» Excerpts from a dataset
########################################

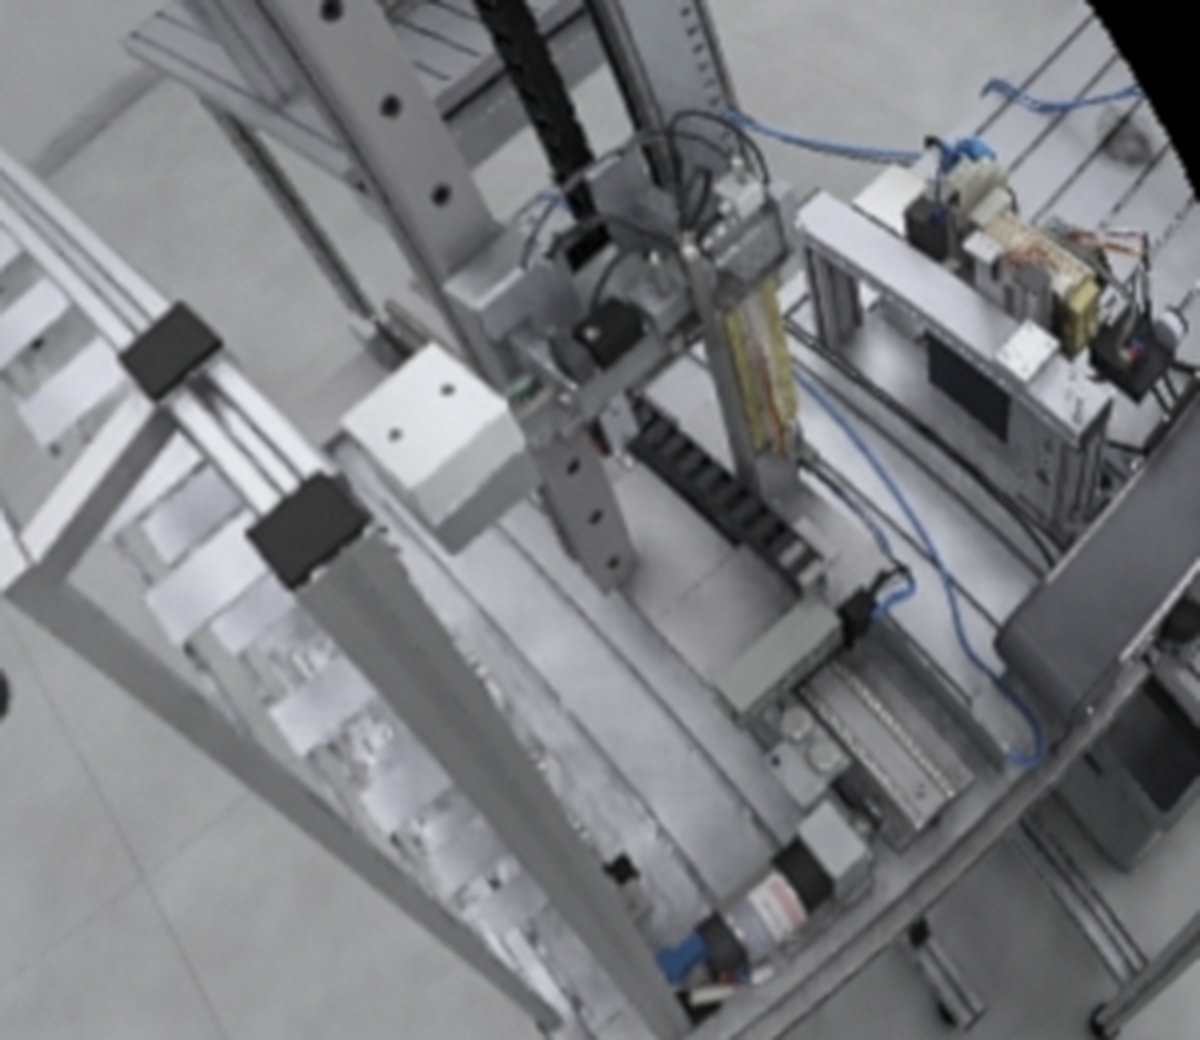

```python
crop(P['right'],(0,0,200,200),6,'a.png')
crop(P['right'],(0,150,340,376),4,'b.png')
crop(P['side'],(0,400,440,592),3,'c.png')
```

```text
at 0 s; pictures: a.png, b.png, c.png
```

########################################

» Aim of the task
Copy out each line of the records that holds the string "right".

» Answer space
crop(P['right'],(0,0,200,200),6,'a.png')
crop(P['right'],(0,150,340,376),4,'b.png')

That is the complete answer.